How to make my saddle darker?
Ok so I've had this saddle for awhile now, and I had it ordered brand new when I got it.
The one I tried out from the store was a nice havana brown color and looked like this (sorry hard to see if with ME on it but you can kind of see the color under my leg!):
Now, the one I ordered brand new ended up looking far more reddish brown than the one I tried out:
When I first got it someone suggested I use leather dye, which I tried (can't remember the name right now but it was in a white bottle that kinda looked like a mini laundry detergent bottle).
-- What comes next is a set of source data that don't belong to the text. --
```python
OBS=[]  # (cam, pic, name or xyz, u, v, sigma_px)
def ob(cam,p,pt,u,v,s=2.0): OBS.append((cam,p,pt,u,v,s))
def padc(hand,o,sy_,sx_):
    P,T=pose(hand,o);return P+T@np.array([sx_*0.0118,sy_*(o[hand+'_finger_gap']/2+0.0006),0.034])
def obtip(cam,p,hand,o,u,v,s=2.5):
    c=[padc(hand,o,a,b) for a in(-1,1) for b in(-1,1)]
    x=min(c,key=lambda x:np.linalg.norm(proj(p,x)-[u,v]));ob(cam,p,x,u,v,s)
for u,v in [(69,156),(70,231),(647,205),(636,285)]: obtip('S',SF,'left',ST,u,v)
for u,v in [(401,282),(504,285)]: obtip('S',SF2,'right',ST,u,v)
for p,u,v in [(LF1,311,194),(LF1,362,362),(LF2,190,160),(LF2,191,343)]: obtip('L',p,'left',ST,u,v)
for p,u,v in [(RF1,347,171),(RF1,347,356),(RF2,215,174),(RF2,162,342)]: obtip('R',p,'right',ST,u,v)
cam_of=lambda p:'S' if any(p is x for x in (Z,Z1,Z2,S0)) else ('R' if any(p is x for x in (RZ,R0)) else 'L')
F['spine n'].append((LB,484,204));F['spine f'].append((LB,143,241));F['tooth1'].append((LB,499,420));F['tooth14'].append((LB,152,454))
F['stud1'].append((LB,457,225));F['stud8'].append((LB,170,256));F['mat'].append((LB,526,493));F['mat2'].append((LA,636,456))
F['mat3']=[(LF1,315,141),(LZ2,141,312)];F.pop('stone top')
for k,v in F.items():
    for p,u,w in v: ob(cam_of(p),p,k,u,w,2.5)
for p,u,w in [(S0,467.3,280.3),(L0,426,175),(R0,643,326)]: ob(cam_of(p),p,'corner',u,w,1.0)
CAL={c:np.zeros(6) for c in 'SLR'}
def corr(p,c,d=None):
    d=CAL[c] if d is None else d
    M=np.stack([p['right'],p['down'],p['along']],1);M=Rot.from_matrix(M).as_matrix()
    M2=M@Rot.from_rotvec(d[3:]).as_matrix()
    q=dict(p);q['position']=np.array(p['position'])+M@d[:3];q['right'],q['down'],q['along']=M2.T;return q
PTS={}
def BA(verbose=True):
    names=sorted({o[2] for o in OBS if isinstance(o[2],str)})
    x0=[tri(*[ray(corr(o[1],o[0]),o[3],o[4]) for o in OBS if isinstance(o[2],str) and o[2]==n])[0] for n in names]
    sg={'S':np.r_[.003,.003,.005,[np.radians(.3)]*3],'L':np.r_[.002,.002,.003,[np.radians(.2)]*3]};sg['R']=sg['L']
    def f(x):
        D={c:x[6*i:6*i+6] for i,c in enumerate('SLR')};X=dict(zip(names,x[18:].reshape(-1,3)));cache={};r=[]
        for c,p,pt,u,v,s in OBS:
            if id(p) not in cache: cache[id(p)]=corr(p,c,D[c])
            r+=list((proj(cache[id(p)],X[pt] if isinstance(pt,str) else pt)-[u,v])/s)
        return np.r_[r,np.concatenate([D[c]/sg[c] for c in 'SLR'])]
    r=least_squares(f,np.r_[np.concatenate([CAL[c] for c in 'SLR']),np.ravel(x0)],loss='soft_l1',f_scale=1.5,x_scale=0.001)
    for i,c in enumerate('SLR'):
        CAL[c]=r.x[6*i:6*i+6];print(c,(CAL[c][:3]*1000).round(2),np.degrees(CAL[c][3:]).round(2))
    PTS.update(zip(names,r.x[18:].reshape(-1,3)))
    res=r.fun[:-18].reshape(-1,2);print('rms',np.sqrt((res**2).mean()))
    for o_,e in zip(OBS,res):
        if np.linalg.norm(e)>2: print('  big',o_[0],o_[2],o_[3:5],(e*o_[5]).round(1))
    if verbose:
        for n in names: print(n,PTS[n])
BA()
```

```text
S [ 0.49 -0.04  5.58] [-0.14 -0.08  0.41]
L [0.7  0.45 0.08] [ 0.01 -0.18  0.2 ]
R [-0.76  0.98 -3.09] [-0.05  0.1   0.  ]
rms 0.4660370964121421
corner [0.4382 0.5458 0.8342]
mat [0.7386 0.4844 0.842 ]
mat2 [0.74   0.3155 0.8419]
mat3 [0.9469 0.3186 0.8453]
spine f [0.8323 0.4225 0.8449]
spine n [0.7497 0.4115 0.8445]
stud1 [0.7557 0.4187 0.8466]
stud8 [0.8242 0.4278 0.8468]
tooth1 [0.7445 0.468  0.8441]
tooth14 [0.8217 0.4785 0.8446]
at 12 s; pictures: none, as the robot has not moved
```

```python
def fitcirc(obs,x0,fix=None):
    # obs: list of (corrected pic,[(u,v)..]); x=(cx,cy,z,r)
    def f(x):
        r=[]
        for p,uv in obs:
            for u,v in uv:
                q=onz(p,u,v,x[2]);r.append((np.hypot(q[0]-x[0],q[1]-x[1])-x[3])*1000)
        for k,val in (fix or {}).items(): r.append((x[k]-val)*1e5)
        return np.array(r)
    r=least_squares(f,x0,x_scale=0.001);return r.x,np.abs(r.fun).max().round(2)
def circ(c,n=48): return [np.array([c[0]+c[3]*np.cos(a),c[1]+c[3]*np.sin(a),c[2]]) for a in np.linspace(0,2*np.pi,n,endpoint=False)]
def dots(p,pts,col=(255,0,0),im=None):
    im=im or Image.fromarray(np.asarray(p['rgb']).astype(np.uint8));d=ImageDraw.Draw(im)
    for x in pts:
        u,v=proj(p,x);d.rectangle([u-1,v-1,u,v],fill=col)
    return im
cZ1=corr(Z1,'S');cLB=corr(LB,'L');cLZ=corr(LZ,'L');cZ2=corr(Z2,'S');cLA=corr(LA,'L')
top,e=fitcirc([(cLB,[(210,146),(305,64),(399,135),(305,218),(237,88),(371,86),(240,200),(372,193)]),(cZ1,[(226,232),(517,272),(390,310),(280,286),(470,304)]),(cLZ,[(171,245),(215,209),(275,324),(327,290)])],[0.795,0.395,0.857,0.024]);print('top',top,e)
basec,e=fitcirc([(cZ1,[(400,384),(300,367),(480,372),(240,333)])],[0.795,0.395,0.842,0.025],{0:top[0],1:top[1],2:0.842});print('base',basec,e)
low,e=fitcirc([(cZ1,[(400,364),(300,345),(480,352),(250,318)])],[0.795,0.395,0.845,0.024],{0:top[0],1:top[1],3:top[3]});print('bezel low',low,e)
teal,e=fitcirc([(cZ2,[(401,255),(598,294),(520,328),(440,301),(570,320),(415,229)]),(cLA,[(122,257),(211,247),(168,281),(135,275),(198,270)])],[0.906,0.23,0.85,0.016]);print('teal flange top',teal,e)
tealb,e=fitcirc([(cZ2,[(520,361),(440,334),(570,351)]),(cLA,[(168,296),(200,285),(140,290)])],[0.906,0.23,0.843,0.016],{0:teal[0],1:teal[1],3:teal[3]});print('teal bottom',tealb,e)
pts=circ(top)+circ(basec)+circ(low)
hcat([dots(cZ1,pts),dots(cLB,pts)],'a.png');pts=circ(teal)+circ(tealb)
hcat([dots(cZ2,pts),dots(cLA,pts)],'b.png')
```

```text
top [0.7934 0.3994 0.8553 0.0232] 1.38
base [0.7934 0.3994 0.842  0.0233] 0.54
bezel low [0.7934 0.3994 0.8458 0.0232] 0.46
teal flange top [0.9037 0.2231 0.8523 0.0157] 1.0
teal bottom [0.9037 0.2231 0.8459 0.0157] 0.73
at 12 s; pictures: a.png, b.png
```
I've used it several times, but it only seemed to succeed in making the stirrup leather marks look more obvious :lol:
I've also conditioned it multiple times with Black Rock leather conditioner but hasn't really done much to the color of it. So anyone have any clue how to get it to the deep Havana brown I like so much? :wink:
Oh and someone mentioned using Neets Feet oil once which I tried and it was horrible, won't use it again. It actually just put this waxy residue on the saddle and made my once soft and pliable girth straps stiff and hard!
Black Rock is touted as a conditioner to use NOT to darken leather so that was not going to help.
Unless you prepared the saddle for the dye, it didn't do much good either. What I've used to color bridles and other leather products is made by Kelly and I got it at a shoe repair store.
You can also try Hydrophane darkening oil but that takes time. I'm afraid that you will most likely never get it to the point that you are expecting it to be without dying it.
I've never heard of Neatsfoot oil making leather hard, but warmed up Neatsfoot will help.
Don't know what type of leather your saddle is made from, but Neatsfoot shouldn't have made it hard. I used it on my Stubben, and that saddle is back to almost new condition.
However, if you have a synthetic saddle Neatsfoot WILL ruin it because you're never supposed to use any oils on a synthetic.
I have used Neatsfeet oil on my leather for over 25 years. It can make your tack a shade darker. Unlike some of the cool new stuff, however, you need to be a little more careful using it. Your tack can be wet or dry--unlike when you use mink oil on your boots, bc then the leather MUST be dry, lest you seal in moisture, too. Usually I soak my tack when I oil with neatsfoot, then I give it a few days to dry. Once your leather has soaked all it will take, the rest will just sit there--some people don't like that. Others insist that Neatsfoot oil used often will rot out your stitching. I'm not sure about that, but your should be aware of it.
However, IMHO, it's good to keep some around. I like using it on older tack that's been ignored for awhile. It's fun to watch the leather soaking it up like a sponge.
If I'm not mistaken, it's the Neatsfoot compound that is a problem. About rotting stitches, that had to do with a lot of over oiling and when saddles were made with cotton thread rather then the nylon thread they've been using for over 30 years now which can't rot. It's just one of those things that everyone remembers but is no longer relevant.
The saddle is real leather, not synthetic (it's the Collegiate Convertible Senior Event saddle). I have no clue why the Neatsfoot did that to it, but it was no good :-( Maybe I used too much and the rest just sat on top and formed a hard sticky layer and that's why? Who knows, either way I LOVE black rock but doesn't do anything for darkening, just conditioning (which reminds me I need to condition my bridles they're getting kinda dried out uggghhh)...
iride you mentioned "preparing the saddle for dyeing"...what do you do to prepare it? I didn't do anything other than clean it with Leather New foam cleanser beforehand.
I don't know what to tell you HITS, as I've never had a problem with Neatsfoot on any leather saddle. Maybe your saddle has a waxy coating on it that's making it unable to absorb the oil? Some new saddles come 'sealed', so that may be what's happening with yours and why it won't soak up the oil.
You need to get the oils out it or the dye isn't going to take. When I do a headstall or reins, I go over them with alcohol several time to clean up any conditioner or oil that is on the leather. After it dries, I'll use the dye and it seems to take up the color quite readily. I may have to give it two coats to get the depth of color I want, then I'll let it sit over night and condition it the next day.